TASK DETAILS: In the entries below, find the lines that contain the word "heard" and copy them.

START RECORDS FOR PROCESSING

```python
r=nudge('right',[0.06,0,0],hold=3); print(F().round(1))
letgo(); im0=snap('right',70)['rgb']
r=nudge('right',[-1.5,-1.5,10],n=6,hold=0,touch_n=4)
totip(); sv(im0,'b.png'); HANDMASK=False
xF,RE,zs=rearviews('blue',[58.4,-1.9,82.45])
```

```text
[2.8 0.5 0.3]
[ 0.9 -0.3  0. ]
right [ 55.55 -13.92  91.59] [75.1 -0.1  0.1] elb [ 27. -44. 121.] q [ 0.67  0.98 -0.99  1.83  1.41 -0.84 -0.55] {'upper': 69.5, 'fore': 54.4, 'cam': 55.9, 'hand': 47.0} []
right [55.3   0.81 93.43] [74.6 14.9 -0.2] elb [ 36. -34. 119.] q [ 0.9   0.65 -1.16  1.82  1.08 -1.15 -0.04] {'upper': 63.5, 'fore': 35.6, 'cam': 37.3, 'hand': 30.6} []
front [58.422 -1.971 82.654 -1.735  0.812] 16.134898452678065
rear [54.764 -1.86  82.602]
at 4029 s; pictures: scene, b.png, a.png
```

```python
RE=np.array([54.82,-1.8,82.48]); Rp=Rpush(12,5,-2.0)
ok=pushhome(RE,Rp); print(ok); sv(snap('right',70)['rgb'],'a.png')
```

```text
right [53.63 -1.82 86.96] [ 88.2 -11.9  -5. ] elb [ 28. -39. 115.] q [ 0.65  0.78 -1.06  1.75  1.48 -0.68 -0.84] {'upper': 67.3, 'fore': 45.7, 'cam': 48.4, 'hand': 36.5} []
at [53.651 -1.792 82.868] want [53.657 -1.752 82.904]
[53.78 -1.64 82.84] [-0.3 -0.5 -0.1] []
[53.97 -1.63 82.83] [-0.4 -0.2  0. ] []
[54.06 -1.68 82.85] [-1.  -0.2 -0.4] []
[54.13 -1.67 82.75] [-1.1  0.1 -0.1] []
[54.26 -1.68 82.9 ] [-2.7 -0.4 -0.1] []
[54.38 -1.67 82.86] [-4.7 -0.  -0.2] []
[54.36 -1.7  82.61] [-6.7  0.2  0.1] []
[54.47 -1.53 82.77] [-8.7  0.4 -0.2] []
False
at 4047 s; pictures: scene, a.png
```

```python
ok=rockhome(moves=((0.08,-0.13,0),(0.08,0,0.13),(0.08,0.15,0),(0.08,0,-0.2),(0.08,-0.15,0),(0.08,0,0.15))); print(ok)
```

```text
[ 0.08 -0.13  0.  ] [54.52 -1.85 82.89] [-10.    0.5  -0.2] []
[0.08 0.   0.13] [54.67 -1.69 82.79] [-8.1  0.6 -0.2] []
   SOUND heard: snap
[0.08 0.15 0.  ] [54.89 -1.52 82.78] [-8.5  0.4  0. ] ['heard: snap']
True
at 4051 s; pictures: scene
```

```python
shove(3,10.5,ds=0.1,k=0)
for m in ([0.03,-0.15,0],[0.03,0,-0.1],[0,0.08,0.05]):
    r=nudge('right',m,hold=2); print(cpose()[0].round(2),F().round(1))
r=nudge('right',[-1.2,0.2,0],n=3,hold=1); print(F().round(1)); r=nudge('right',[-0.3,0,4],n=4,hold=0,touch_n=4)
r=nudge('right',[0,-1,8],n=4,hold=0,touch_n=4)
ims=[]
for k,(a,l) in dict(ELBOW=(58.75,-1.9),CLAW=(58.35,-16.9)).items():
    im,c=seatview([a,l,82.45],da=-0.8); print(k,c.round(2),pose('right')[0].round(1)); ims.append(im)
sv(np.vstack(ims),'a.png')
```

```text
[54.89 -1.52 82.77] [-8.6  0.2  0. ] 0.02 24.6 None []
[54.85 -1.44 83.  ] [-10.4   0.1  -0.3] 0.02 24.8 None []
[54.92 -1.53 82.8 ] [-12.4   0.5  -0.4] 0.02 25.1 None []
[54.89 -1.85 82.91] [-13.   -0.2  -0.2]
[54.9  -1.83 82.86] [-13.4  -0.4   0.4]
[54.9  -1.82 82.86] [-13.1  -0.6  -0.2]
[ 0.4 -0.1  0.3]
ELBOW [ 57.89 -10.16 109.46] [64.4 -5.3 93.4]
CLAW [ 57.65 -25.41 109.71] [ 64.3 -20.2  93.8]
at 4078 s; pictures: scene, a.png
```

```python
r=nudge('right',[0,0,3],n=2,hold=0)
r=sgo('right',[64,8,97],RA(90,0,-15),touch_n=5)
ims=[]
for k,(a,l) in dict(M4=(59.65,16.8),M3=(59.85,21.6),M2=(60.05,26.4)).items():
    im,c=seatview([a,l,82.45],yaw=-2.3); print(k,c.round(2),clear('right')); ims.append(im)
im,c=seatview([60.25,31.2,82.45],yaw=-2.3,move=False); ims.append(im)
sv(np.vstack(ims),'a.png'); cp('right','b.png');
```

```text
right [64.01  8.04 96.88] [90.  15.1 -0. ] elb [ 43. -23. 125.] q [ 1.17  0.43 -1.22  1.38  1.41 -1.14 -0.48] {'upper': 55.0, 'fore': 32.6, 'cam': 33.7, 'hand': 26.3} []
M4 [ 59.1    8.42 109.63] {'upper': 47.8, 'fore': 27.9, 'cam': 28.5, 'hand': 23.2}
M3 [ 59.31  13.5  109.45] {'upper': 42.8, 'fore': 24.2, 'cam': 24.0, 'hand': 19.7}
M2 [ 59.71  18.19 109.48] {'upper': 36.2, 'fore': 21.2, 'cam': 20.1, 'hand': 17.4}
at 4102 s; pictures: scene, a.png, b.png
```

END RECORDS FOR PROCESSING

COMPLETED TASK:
   SOUND heard: snap
[0.08 0.15 0.  ] [54.89 -1.52 82.78] [-8.5  0.4  0. ] ['heard: snap']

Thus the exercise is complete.